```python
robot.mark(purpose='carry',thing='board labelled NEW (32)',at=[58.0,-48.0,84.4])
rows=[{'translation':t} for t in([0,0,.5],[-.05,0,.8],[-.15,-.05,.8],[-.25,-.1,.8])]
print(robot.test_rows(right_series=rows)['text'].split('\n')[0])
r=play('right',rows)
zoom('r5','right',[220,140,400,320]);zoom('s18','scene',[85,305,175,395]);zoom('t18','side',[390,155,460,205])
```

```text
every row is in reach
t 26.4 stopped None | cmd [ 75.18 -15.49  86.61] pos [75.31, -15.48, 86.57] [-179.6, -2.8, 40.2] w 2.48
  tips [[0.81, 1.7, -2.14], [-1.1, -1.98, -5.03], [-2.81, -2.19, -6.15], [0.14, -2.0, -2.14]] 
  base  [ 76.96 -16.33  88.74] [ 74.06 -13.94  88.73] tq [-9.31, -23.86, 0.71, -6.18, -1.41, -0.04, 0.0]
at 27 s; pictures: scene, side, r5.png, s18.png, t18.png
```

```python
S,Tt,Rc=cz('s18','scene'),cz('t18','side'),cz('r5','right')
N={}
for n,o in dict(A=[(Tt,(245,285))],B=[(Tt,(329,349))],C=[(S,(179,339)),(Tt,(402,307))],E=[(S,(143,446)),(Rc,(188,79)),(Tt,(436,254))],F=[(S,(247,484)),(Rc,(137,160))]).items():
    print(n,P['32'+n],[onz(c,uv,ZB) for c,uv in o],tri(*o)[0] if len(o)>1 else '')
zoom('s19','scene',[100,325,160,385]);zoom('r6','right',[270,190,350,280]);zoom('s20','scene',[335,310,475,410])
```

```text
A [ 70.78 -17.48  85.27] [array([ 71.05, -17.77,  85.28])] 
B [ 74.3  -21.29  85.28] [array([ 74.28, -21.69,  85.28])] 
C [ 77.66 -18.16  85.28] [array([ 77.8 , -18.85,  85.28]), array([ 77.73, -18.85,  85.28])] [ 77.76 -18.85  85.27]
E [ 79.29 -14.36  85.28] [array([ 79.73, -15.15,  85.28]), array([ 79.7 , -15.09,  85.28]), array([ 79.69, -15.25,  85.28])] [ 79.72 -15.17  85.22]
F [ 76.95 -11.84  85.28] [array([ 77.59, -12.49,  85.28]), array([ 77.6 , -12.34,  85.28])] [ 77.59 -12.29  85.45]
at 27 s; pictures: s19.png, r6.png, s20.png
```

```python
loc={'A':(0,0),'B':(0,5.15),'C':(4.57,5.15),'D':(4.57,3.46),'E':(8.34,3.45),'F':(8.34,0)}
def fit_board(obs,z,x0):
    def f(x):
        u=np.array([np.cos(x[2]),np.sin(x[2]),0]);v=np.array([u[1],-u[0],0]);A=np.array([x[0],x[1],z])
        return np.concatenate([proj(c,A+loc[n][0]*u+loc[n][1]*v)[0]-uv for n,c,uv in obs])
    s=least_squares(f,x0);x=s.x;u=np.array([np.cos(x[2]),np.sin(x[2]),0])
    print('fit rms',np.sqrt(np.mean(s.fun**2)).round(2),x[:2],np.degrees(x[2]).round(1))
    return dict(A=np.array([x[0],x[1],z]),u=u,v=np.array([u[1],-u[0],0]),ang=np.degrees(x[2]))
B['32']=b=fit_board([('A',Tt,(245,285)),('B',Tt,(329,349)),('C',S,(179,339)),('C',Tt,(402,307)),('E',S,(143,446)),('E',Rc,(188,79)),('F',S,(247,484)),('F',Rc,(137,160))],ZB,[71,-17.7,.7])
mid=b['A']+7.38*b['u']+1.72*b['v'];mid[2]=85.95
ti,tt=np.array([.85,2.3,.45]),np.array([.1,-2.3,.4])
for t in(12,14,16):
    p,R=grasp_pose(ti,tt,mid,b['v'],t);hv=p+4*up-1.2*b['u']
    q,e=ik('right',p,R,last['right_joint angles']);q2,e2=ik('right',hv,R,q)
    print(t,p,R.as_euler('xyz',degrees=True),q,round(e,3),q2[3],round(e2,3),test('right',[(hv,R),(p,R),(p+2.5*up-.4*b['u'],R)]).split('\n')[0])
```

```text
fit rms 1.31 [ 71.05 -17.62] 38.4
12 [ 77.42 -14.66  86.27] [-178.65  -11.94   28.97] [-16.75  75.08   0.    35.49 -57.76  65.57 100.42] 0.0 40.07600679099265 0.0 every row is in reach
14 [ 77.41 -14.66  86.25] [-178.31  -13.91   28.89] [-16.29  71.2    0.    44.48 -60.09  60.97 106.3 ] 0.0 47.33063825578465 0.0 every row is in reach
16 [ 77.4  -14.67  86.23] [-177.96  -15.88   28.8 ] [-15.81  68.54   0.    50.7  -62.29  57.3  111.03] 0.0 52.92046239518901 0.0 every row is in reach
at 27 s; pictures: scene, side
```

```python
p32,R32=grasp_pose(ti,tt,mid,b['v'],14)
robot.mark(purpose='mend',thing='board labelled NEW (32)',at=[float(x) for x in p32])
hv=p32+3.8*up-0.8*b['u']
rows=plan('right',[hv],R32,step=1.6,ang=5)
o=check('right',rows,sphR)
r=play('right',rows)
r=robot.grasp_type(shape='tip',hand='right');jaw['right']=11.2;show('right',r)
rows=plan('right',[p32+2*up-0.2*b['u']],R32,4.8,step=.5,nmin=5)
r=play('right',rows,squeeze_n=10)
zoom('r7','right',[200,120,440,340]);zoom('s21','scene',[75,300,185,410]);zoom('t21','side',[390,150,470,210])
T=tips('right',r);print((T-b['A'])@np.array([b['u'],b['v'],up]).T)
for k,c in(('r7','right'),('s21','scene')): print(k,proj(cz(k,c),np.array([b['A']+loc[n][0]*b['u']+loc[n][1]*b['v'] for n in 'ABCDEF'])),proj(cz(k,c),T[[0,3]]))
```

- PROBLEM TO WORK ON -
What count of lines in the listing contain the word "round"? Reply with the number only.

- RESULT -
2